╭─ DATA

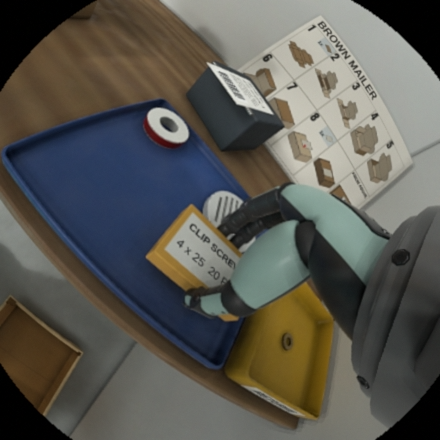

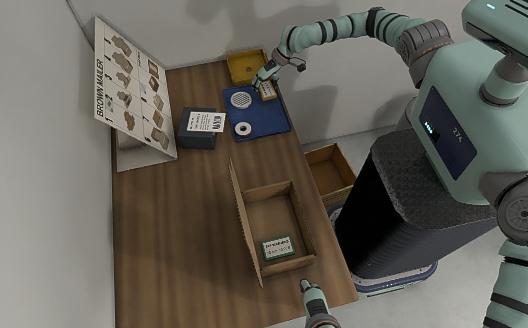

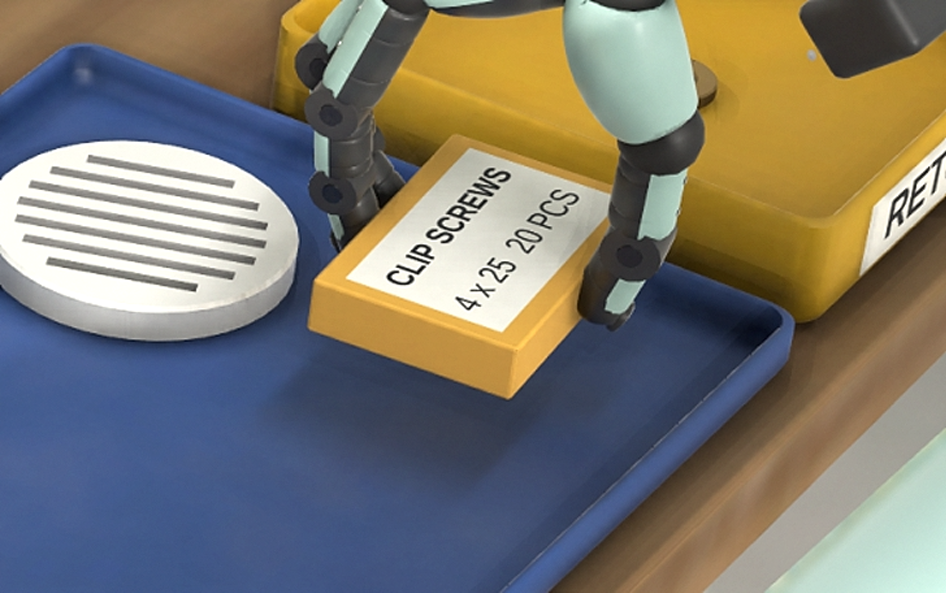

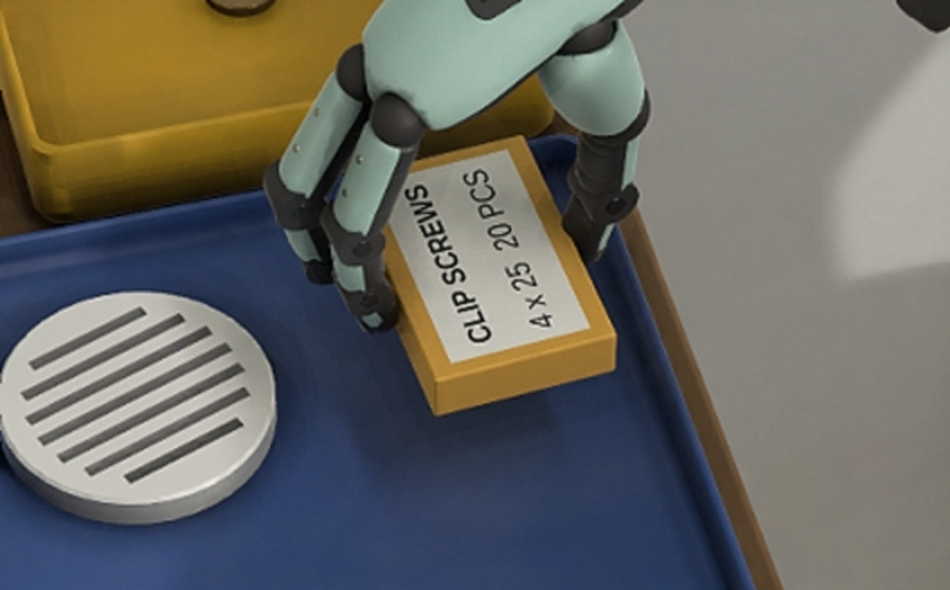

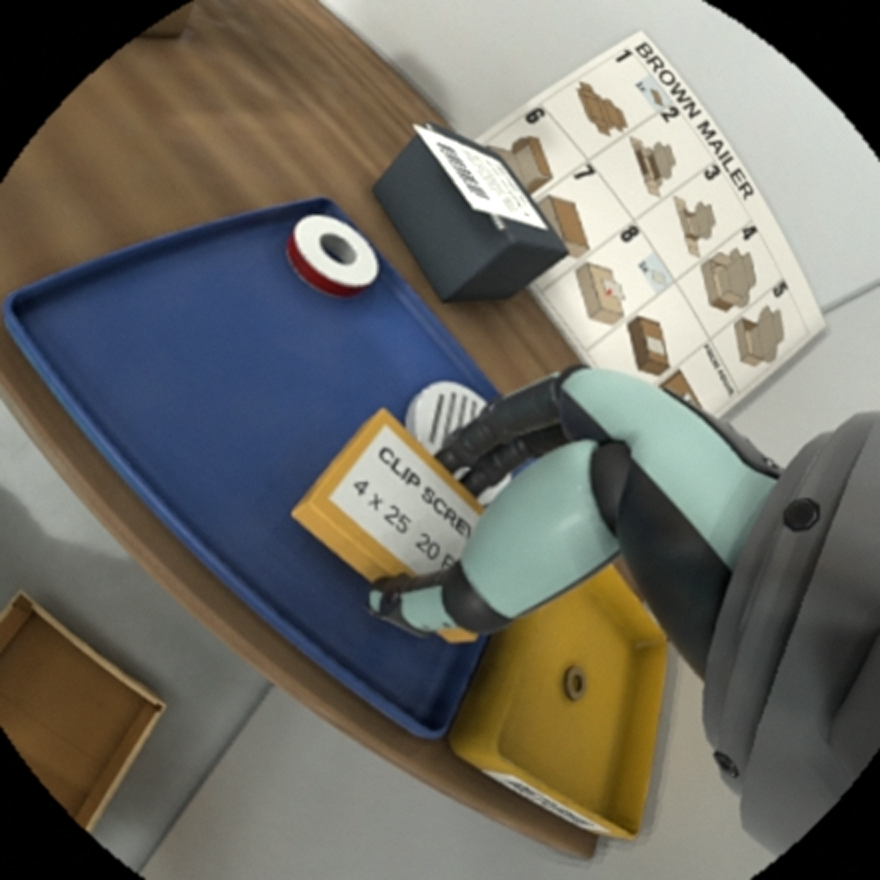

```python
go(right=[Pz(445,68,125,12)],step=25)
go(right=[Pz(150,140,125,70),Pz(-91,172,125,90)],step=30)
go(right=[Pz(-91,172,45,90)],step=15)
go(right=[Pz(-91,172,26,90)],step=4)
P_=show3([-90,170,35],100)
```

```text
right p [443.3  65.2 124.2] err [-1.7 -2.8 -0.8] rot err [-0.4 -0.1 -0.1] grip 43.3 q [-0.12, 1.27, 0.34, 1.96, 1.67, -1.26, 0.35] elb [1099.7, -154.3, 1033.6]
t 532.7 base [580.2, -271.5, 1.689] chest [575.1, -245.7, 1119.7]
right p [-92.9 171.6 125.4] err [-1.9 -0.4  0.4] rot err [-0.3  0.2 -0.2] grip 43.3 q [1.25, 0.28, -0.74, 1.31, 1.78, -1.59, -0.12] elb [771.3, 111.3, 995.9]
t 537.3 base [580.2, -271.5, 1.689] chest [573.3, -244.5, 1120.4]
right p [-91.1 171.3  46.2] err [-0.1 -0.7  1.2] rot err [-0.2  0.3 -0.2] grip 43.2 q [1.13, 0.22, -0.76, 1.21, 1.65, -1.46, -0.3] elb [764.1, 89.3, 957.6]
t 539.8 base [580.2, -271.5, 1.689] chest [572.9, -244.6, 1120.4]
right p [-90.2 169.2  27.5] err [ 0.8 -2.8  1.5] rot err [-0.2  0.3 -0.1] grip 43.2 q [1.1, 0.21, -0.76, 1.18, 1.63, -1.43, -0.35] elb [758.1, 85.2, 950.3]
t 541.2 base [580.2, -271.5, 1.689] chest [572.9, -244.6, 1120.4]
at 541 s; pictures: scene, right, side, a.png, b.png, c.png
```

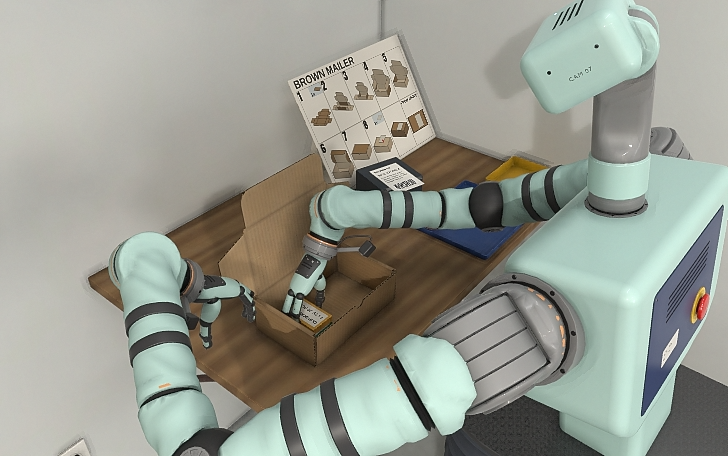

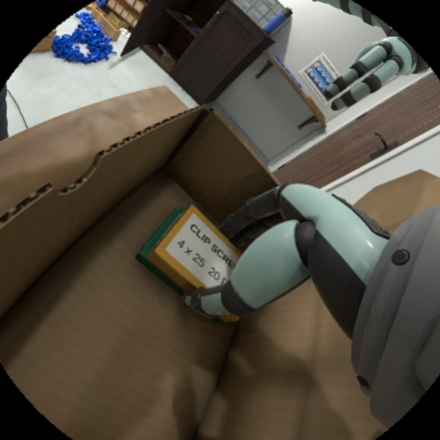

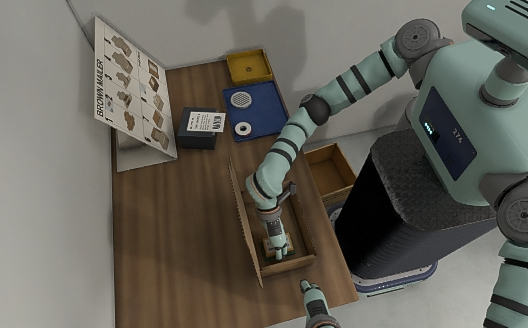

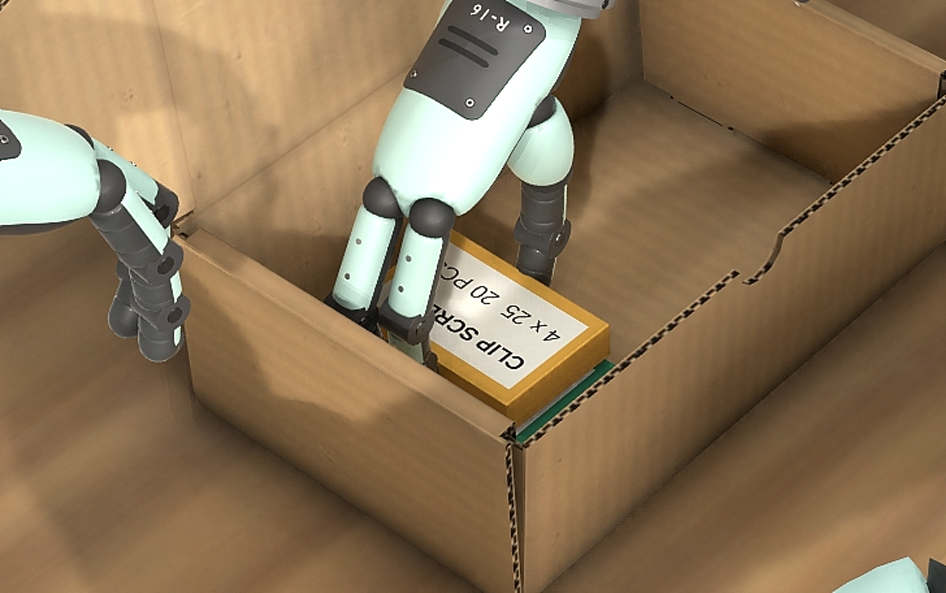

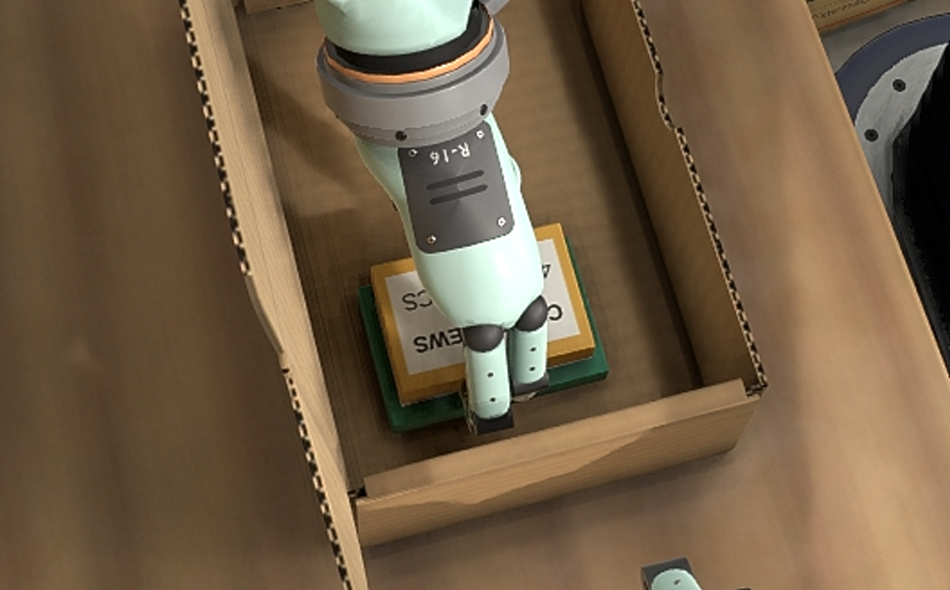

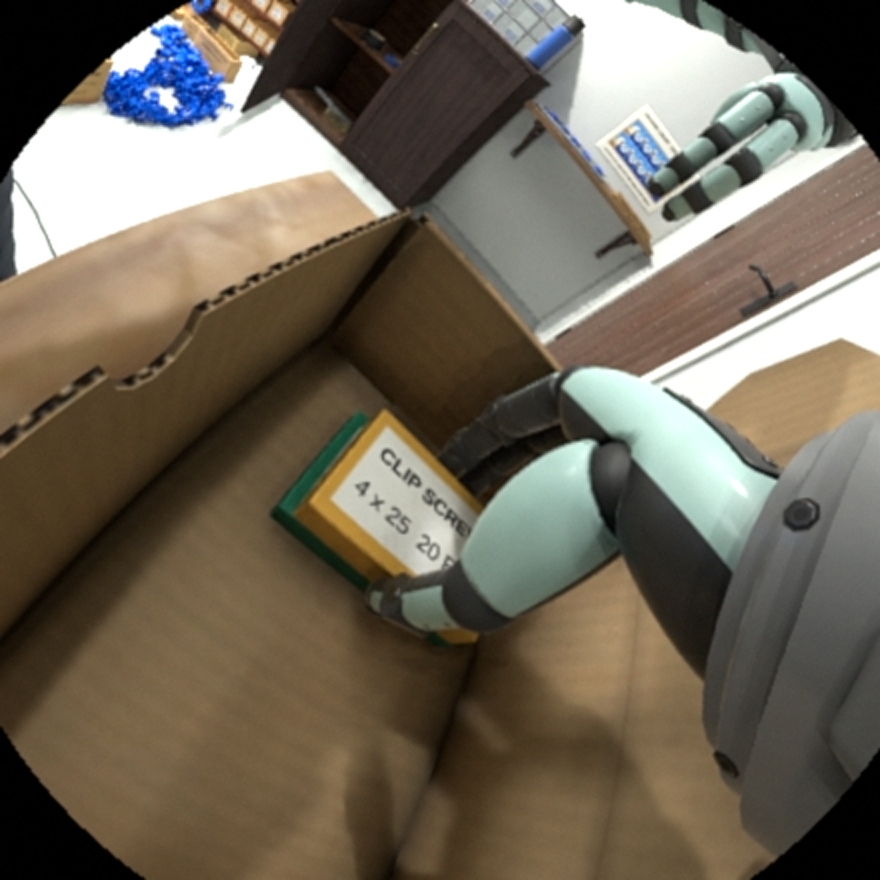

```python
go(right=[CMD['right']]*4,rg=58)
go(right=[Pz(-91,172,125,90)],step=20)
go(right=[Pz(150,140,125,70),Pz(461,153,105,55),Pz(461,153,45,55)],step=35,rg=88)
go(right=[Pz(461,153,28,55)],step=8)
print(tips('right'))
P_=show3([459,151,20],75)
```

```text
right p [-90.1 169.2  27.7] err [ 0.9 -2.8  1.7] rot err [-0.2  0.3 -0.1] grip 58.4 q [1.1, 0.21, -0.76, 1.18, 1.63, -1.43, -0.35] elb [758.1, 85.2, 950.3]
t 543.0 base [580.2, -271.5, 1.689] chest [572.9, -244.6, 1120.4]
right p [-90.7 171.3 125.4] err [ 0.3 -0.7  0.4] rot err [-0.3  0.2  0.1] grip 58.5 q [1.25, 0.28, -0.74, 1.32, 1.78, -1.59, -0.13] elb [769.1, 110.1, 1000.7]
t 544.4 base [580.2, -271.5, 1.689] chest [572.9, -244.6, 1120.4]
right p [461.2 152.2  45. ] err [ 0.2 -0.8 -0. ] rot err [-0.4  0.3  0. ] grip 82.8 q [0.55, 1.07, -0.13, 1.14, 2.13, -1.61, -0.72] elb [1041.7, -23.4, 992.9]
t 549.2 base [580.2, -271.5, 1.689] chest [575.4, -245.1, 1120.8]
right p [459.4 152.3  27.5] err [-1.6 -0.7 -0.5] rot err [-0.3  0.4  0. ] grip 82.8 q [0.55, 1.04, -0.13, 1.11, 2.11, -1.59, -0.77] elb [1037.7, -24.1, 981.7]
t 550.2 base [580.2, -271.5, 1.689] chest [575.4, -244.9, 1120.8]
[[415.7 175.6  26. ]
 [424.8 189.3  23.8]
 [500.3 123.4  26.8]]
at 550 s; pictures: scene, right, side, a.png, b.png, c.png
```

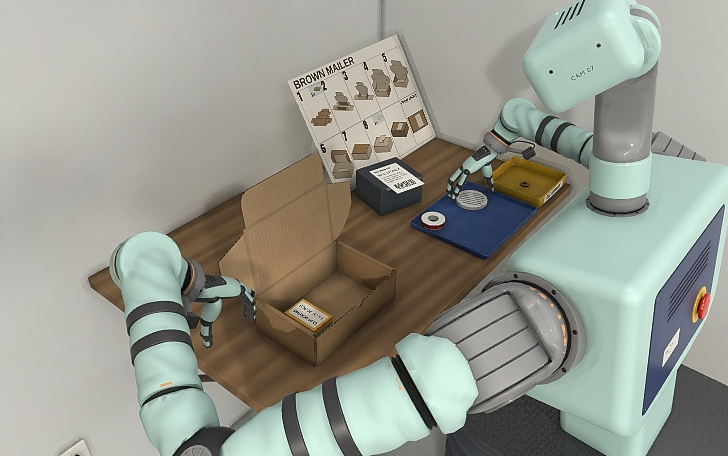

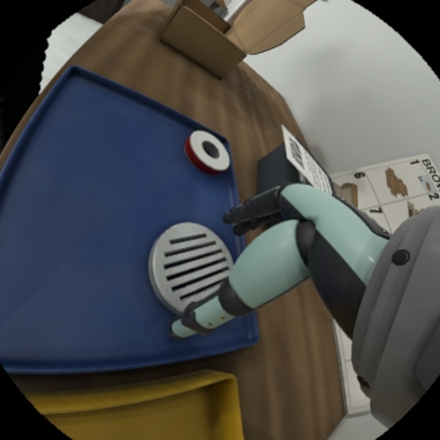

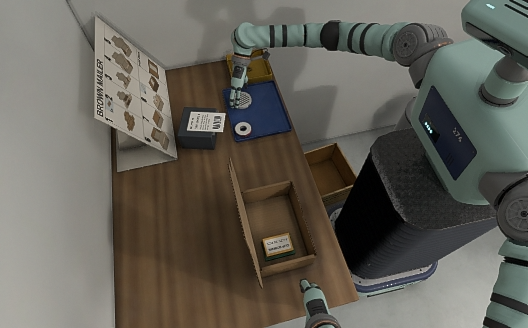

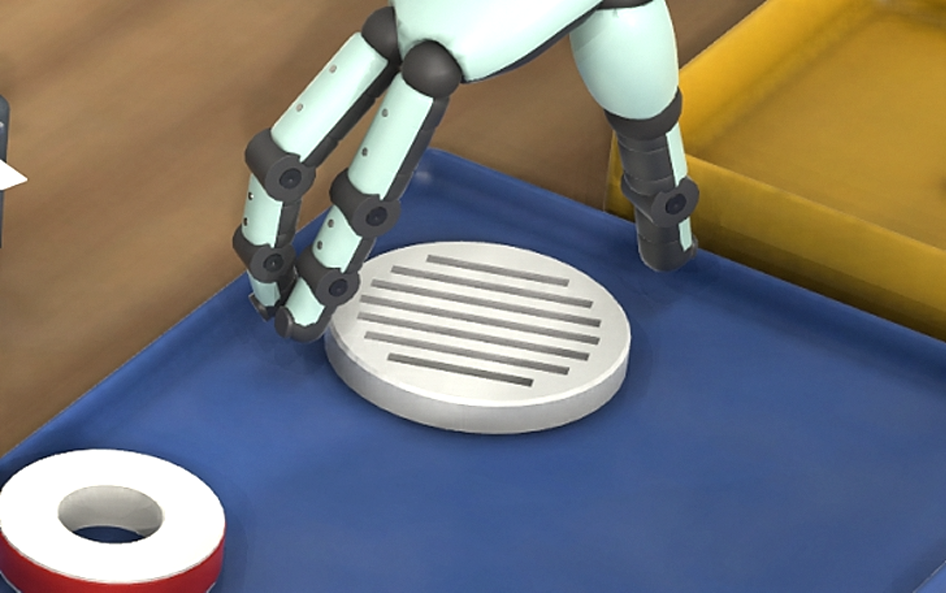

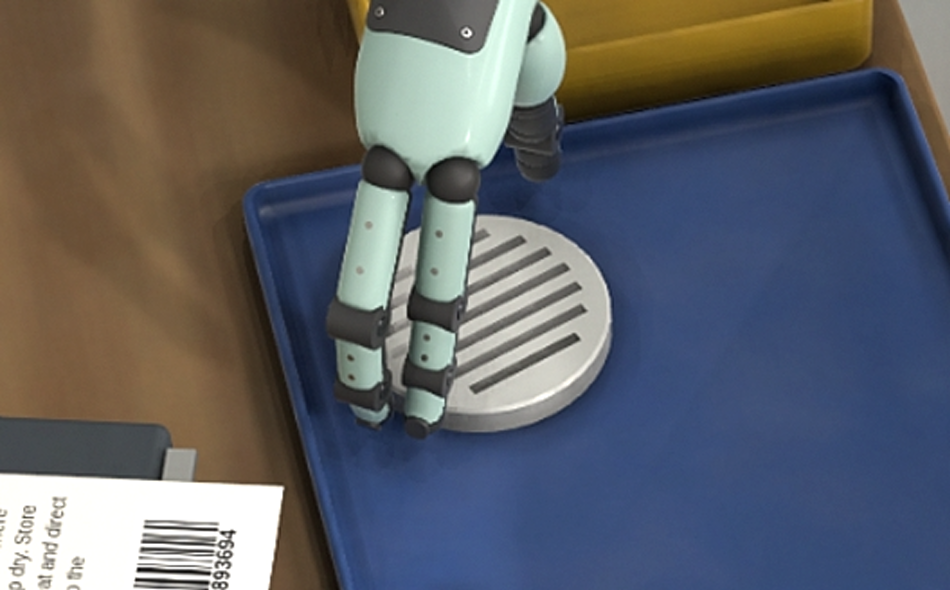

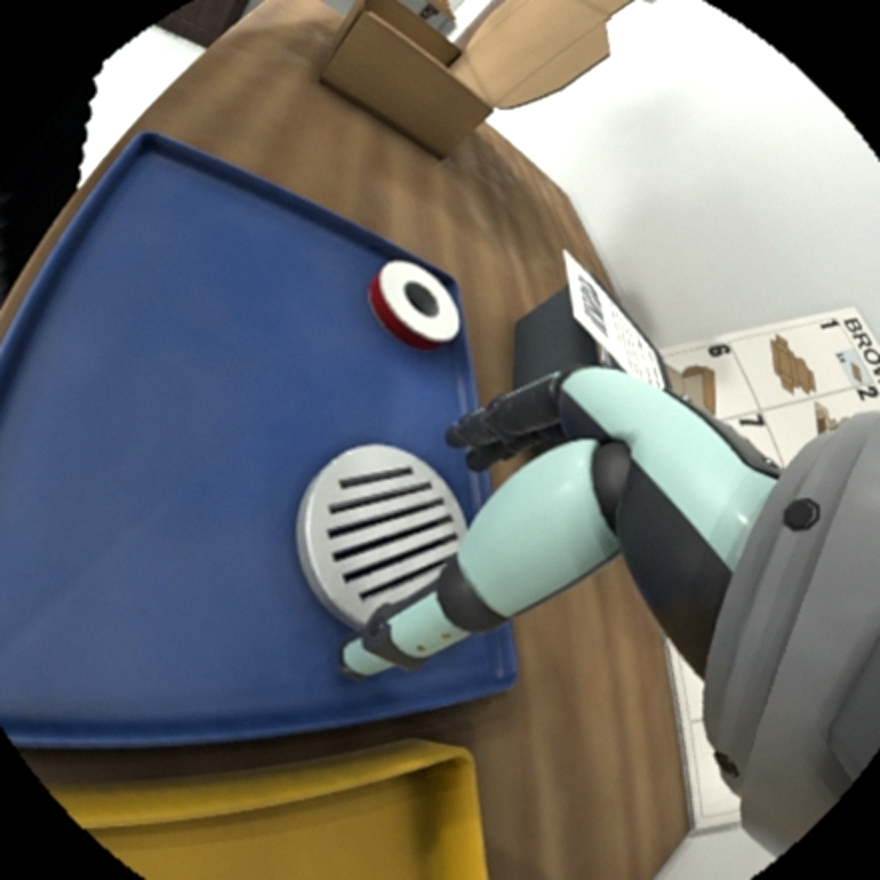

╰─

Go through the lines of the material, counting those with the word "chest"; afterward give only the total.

8